Mit einer revolutionären Idee hat sich der Chef der französischen Staatsbahn SNCF, Guillaume Pepy, in der Auseinandersetzung um die Trennung des Schienennetzes von den Transportunternehmen der Staatsbahnen Deutschlands und Frankreichs zur Wort gemeldet. Er schlägt vor, die Schienennetze beider Länder zu fusionieren und durch einen unabhängigen staatlich kontrollierten Betreiber bewirtschaften zu lassen.

„Mit dieser innovativen und wettbewerbsfördernden Idee verlässt der SNCF-Chef den politischen Schützengraben, in dem sich die Deutsche Bahn nunmehr nur noch allein befindet“, urteilt Wolfgang Meyer, Präsident von mofair, des Verbandes der privaten wettbewerblich orientierten Verkehrsunternehmen in Deutschland. In Frankreich wurde das Netz aus der SNCF herausgelöst und in den staatlichen Netzbetreiber RFF (Réseau Ferré de France) überführt. „Damit taugt die französische Staatsbahn nicht mehr als Buhmann, der den Wettbewerb behindert“, betont der mofair-Präsident, „die deutsche Politik hat damit keine Entschuldigung mehr.“

Die Deutsche Bahn (DB) kämpft dennoch unverdrossen für die Beibehaltung der Kontrolle über das Schienennetz, obgleich das Netz nach Darstellung des Managements dem DB-Konzern nur Verluste bringt, weil es auf Jahre hinaus nicht in der Lage sein wird, eine nach Auffassung des Konzerns angemessene Eigenkapitalrendite zu erwirtschaften. „Warum sie den Verlusterbringer dann nicht loswerden will, bleibt wohl das Geheimnis von Herrn Grube“, sagt Meyer. Aber die DB nennt noch ein zweites Argument: Nur bei einer Einheit von Rad und Schiene, also die Zusammenfassung von Netz und Transport in einem Unternehmen, könne hochwertiger Schienenverkehr erbracht werden. „Würde Bahnchef Grube dieses Argument wirklich glauben, könnte er mit seinen Transportunternehmen nicht auf den Schienen Frankreichs, Großbritanniens oder Polens herumfahren. In keinem dieser Länder gehört ihm das Schienennetz“, bringt  Meyer den nächsten Widerspruch in der Bahnargumentation auf den Punkt.
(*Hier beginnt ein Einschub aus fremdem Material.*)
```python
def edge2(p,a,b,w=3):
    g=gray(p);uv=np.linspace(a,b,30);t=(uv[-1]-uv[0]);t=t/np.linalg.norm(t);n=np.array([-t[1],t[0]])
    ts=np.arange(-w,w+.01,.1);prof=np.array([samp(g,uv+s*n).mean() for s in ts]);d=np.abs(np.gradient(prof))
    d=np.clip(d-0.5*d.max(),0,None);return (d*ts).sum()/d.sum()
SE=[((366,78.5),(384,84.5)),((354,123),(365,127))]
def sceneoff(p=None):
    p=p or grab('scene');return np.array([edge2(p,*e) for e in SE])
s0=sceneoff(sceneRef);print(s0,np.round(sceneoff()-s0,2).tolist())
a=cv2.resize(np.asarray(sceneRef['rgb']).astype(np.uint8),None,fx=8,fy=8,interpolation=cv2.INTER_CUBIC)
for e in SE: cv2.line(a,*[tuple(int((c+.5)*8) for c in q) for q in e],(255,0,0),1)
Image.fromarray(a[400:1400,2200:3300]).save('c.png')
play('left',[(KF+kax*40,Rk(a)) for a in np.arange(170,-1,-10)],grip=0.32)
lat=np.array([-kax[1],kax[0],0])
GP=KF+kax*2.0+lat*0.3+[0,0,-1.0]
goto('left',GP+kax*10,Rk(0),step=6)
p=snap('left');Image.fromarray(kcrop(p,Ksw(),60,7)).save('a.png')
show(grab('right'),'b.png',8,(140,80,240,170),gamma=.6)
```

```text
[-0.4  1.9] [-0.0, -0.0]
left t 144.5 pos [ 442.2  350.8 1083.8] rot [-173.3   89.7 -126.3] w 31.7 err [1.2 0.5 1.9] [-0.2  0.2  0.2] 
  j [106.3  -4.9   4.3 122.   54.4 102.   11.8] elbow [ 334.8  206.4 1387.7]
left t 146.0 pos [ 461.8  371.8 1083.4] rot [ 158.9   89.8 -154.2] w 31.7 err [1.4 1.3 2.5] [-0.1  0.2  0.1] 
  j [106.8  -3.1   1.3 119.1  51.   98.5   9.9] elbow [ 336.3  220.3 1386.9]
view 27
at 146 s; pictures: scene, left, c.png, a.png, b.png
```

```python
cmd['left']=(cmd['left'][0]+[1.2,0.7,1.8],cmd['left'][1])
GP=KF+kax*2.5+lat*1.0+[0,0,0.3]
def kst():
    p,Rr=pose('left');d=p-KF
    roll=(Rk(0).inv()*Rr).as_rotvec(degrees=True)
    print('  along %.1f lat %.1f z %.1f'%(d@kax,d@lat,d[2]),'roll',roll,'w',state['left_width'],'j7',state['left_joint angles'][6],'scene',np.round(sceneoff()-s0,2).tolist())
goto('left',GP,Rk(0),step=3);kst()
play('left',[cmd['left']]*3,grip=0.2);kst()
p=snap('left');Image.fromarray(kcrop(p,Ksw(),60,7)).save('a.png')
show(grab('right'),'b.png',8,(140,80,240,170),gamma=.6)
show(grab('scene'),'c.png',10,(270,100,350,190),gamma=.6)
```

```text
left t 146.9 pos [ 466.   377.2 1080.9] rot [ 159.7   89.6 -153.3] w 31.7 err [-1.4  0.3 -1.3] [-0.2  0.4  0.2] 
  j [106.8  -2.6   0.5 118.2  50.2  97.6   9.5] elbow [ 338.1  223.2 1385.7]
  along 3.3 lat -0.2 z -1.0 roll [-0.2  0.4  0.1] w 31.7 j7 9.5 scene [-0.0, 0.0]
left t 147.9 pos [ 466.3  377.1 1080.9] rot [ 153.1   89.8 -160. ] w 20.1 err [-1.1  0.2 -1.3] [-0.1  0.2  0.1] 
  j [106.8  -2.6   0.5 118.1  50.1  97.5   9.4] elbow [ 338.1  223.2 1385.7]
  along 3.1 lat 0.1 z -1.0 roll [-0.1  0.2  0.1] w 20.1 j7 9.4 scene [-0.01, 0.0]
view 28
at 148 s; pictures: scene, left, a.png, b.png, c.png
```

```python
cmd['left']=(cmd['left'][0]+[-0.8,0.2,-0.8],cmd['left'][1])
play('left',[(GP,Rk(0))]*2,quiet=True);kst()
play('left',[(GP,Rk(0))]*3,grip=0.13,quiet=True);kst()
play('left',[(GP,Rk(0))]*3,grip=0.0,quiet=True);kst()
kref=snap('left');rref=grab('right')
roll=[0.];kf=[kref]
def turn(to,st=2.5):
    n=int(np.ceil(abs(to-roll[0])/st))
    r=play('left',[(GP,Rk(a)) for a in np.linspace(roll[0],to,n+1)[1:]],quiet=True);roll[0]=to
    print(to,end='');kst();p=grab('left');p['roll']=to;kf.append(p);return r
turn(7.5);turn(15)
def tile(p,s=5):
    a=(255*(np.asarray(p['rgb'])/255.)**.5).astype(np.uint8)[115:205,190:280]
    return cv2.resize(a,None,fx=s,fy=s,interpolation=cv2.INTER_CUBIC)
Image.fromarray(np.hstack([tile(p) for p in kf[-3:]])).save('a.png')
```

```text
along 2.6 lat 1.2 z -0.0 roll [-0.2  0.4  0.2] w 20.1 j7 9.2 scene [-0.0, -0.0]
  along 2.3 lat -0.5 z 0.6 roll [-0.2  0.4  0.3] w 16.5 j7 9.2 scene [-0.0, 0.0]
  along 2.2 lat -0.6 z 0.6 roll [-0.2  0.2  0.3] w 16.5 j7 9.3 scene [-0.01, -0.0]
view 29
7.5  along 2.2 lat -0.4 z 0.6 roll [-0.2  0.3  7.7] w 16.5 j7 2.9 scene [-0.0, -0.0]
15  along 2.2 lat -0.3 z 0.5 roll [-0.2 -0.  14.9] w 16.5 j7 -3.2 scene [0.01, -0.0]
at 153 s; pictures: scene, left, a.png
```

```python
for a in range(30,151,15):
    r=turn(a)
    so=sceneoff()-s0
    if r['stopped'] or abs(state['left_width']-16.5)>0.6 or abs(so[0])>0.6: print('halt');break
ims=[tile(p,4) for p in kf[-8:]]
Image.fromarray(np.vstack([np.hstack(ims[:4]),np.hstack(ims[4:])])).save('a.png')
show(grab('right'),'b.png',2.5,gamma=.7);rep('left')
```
In Frankreich gründete die DB zusammen mit anderen privaten Eisenbahnverkehrsunternehmen 2009 den Verband AFRA (Association Française du Rail), um der SNCF Paroli zu bieten. Mit der Herauslösung des französischen Schienennetzes hat sie einen großen Erfolg erzielt. „Wir geben die Hoffnung nicht auf, dass auch die Deutsche Bahn und wenn die nicht dann wenigstens die Politik die Zeichen der Zeit erkennen wird und für eine effektive Trennung des Netzes von den Transportunternehmen sorgen wird“, sagt mofair-Präsident Meyer.